Allenare un atleta di vertice è estremamente difficile. Da un lato bisogna capire come migliorarne le prestazioni anche spingendolo a liberarsi di limitazioni psicologiche e abitudini caratteriali; dall’altro bisogna sempre mantenersi in una zona di rispetto per evitare di far danni alla sua psiche prima ancora che al suo corpo. Con un atleta adulto e maturo determinate scelte in termini di sacrifici “alla Rocky” si possono condividere e assumere consapevolmente, ma nei confronti di ragazzini e adolescenti il discorso è totalmente diverso.

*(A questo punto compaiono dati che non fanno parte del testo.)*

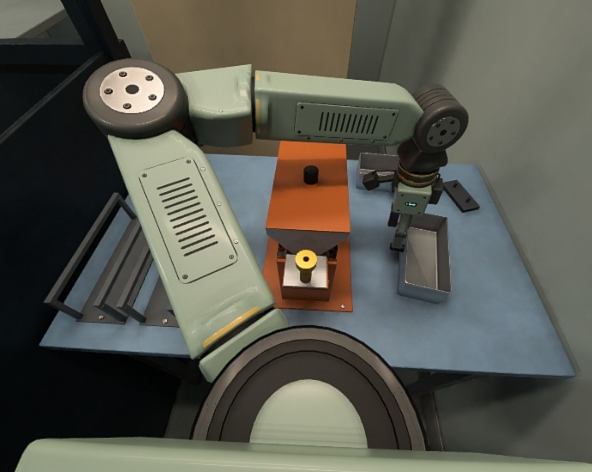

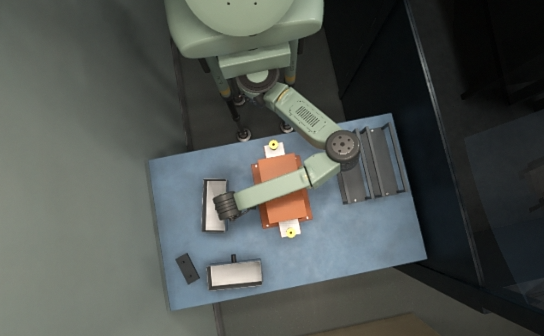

Il rapporto fra allenatore e atleta di giovane età è fortemente squilibrato e le famiglie dovrebbero essere non solo informate, ma parte attiva della carriera sportiva dei figli. Questo non significa trasformare mamme e padri in “aiuto-allenatori” (anche se in diversi casi i genitori lo diventano) ma renderli consapevoli di quali metodi di allenamento saranno utilizzati sui ragazzi e delle conseguenze di questa scelta. È vero che un allenatore può applicare sistemi particolarmente intensi che potrebbero arrivare anche ad essere percepiti come crudeli. Ma, questo, non al punto di esautorare dalla potestà genitoriale e dunque del potere/dovere di dire “no”.

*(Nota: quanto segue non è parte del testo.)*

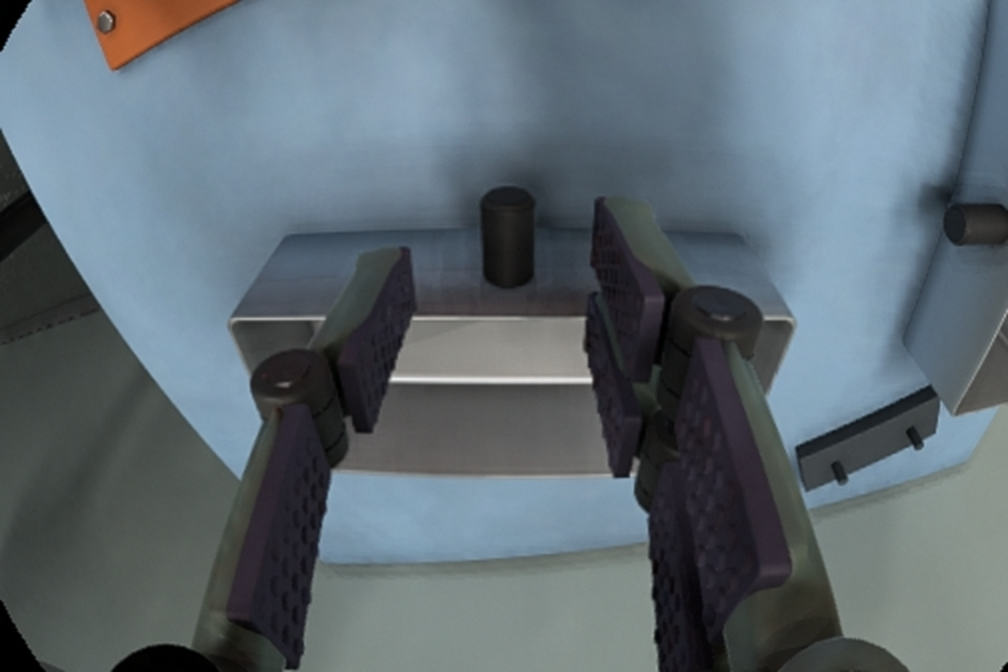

Da qui, le domande: è veramente “libera” e “consapevole” la decisione di un dodicenne di vivere in condizioni ambientali che ricordano quelle dei corpi speciali delle forze armate? Che fine hanno fatto i principi di tutela dell’integrità psicofisica del minore e di rispetto della persona? Sono “solo” l’allenatore – o la federazione – a spingere un ragazzino a sacrificare una parte fondamentale della vita in una palestra?
Non è possibile dare una risposta generale a queste domande perché ogni caso fa storia a sé. Possono esserci allenatori frustrati, incompetenti o, peggio, criminali, che pur di fare carriera non si preoccupano di “rompere” gli atleti che vengono loro affidati o di abusarne e famiglie che, contando sul “bambino prodigio” per risolvere i propri problemi di sopravvivenza o di scalata sociale, “fanno finta di niente” di fronte a situazioni che richiederebbero un intervento immediato. Si possono incontrare atleti sinceramente motivati a superare i propri limiti e disposti ad allenamenti di inusuale durezza, e altri che, consapevoli di non riuscirci, scaricano colpe e responsabilità (a volte infamanti) sui tecnici ai quali si sono rivolti. La fame di successo o di denaro può spingere ad accordi sottobanco, frodi sportive e azioni inconfessabili come l’assunzione di droghe o combine per lucrare sulle scommesse.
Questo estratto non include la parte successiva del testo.